Songbird supports over 30 languages and is 64-bit ready. And uses an iTunes-like interface to organize your digital audio and video media files by album and artist. Search is a built-in function, and includes not only web search engines, but also digital media-specific ones. Songbird can also be used as a mixer. Visit the Songbird Features list for a complete description of its capabilities.

Songbird supports its own extensions. And one to search albums and artists on Wikipedia is included. Most current offerings are OS-specific community contributions. Included with the Developer Preview are 2 themes: the all-black with white text Rubberducky. And Dove in silver-yellow.

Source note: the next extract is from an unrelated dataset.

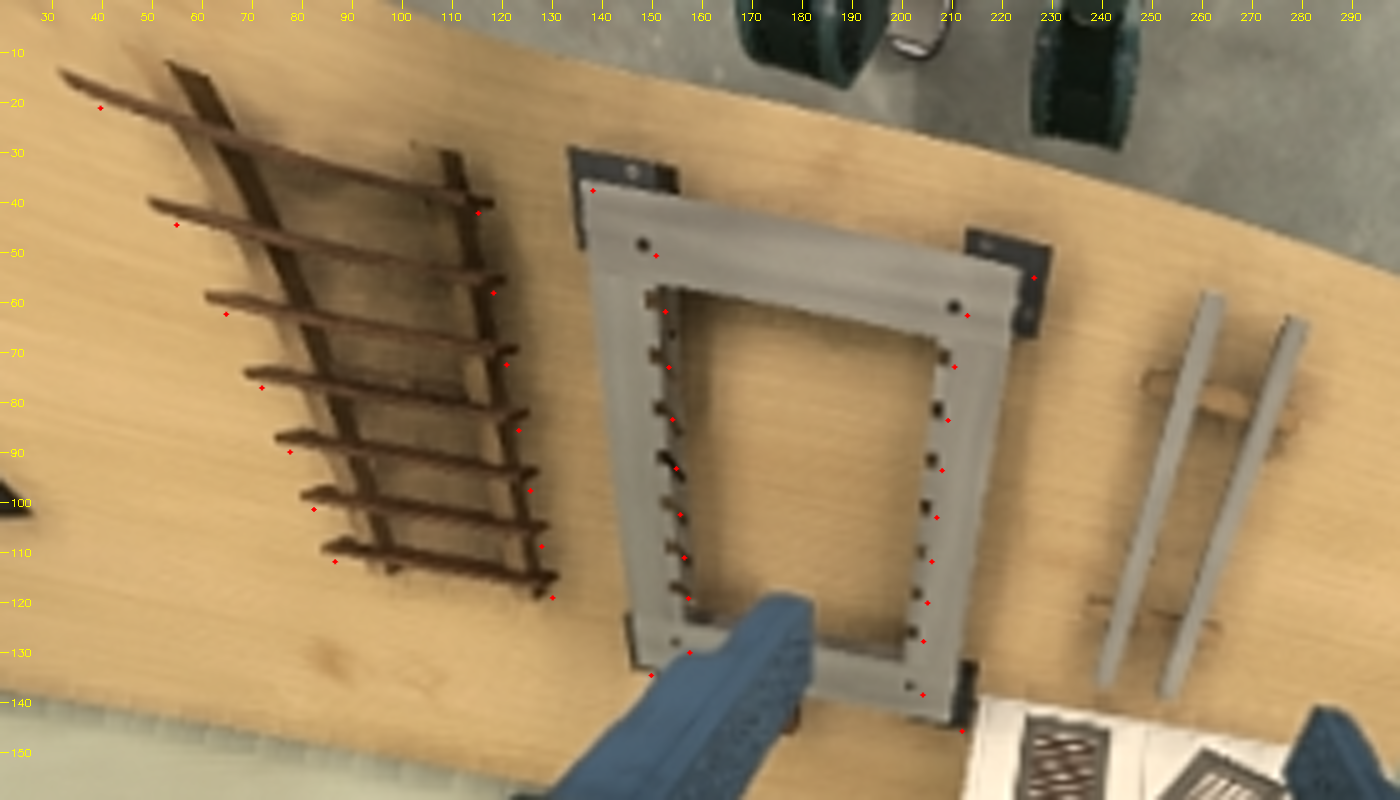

As a digital media player Songbird is pretty good. It even offers a separate min-player interface. But it sucks as a web browser. You can only open a single URL; this in spite of being developed with Gecko that supports tabbed browsing! Should you download the tool. Yes, if you are looking for an iTunes-style jukebox. But if you’d been able to successfully download and install MusikCube. Or have a good media player like Winamp, XMPLay or even Windows Media Player 11 installed, I’d recommend waiting for the next version.

There’s a new Opera 9.12 Build 8710 available. This Beta includes several fixes, including re-enabling Java support. And introduces a new Usage Reporting function that’s enabled by default. You need to access the opera:config (opera:config#UserPrefs|EnableUsageReport) to disable the feature. That, when enabled, stores statistics on your Internet access in an XML file saved to your Opera profile folder. This information is sent to the Opera Browser Development team when you close the browser.

For now the profiling is limited to capturing numerical usage statistics of the Wand, Mail, RSS Feeds, History, Workspace, BitTorrent downloads, Bookmarks, Contacts, Widgets installed, Notes, News, Chat, your preferences, and the date/time when Opera was installed. For some features (Bookmarks, Contacts, Feeds, News, Chat and Wand) it also records the date/time an entry was added, modified or last accessed.